Riley brought up the roster. “She’s got study time, so I’m guessing the library.”
“Thanks.” Even with a couple of interruptions by packmates wanting to talk, it didn’t take long for Hawke to walk over to the den library, where he found his mate with her head downbent over a piece of paper on which she was writing formulas that made his brain ache. Physics and math texts lay open on several large datapads around her, and the small computer she’d signed out was running what appeared to be a complex equation.
Putting his hands on either side of her desk from behind her, he nuzzled a kiss to the sensitive spot below her ear, the autumn and spice of her calming and invigorating his wolf at the same time. “Ms. Sienna Lauren Snow,” he teased, “what’re you doing working on something as archaic as paper?”
Chapter 25
A HINT OF color on her cheekbones. “It helps me think.”
Chuckling, he made a mental note to buy her a ream he’d seen at the little stationery store next to the shop that made the mechanical toys he collected—if he recalled right, the paper was specially formatted for the type of calculations she was doing. “How much do you have left to do today?” He knew she was working on an extra-credit project to gain early entry into an advanced course on thermodynamics—the behavior of energy.
Sienna wasn’t certain the information would help her understand the cold fire that lived within her, but it couldn’t do any harm. Knowledge, he thought, gave her a control that had so often been stolen from her life.
“A couple of hours,” she now said, tipping up her head, her hair catching on his shirt, “but I can do that tonight. I could do with a break.”
He tapped her nose with his finger. “Come on then. I’m going to see Lucas—you can visit with Sascha.”
“Oh, great! I haven’t cuddled Naya since several days before the mating ceremony.” She quickly stacked the datapads neatly in her cubicle, then gathered up and put her computer and notes away in the attached locker. “I’m ready.”
They were halfway to the garage when Toby ran up to them, a small backpack slung over one lanky shoulder. “Are you going out? Can I come?” he asked, pushing back hair that wasn’t anywhere close to the cardinal night-sky of his eyes. Habit, Hawke thought, wolf grinning at the memory of the haircut he’d given the boy.
Sienna reached out to straighten his collar. “You complete your kitchen chores?”
“He did,” Hawke answered to Toby’s grin. “Brought me some food not long ago.”
“I even finished my homework,” the boy added, and got the permission he’d requested to join them. Smiling, he fell in beside them. “We got out of school early today, and we don’t have to start till after ten tomorrow because we have a night class.” Toby all but vibrated with excitement. “Elias and Sam are going to teach us how to track in the dark. It’s going to be real late, when everything’s quiet.”

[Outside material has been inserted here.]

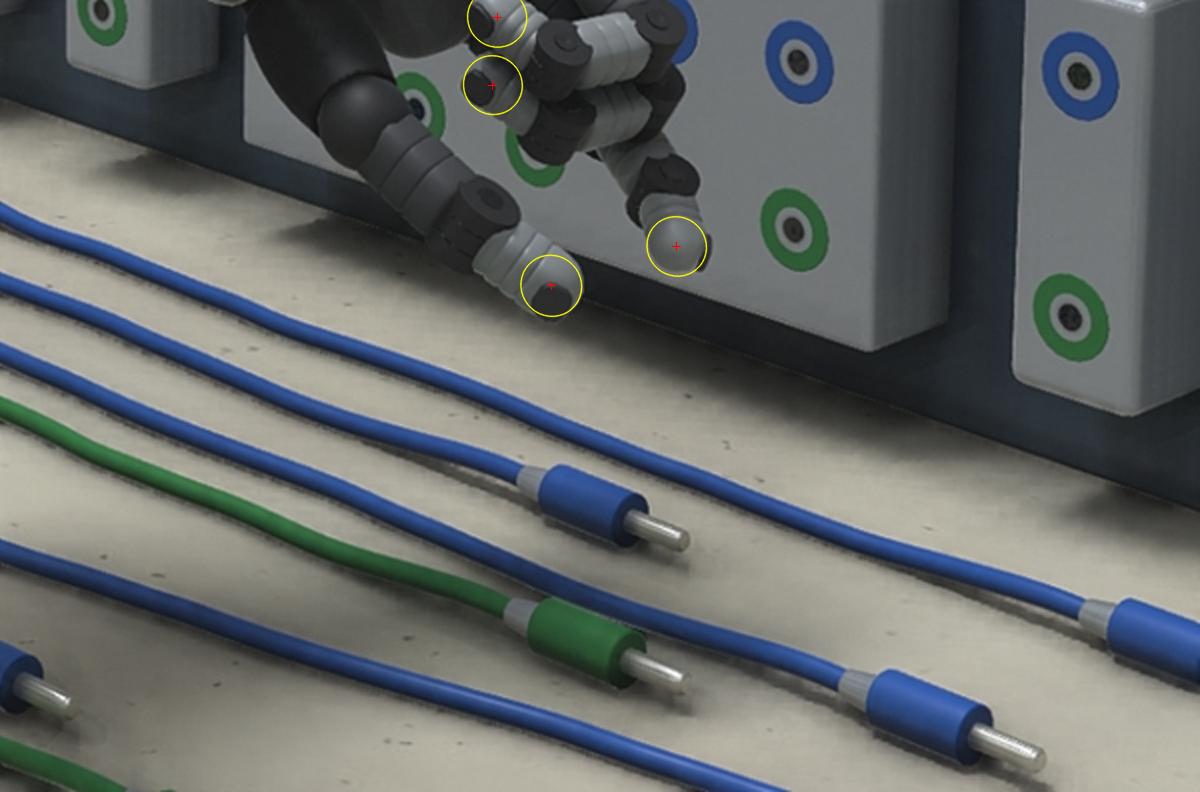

Hawke remembered those classes from his own youth, the memories poignant … because his lieutenant father had been one of the teachers. Looking at Toby’s eager face, it seemed impossible that he’d ever been that young, but his wolf vividly recalled stalking through the nocturnal whispering of the forest, trying to be quiet, so quiet. It made him proud that in spite of everything that had happened, SnowDancer’s young continued to have the chance to be children, to learn and play and grow.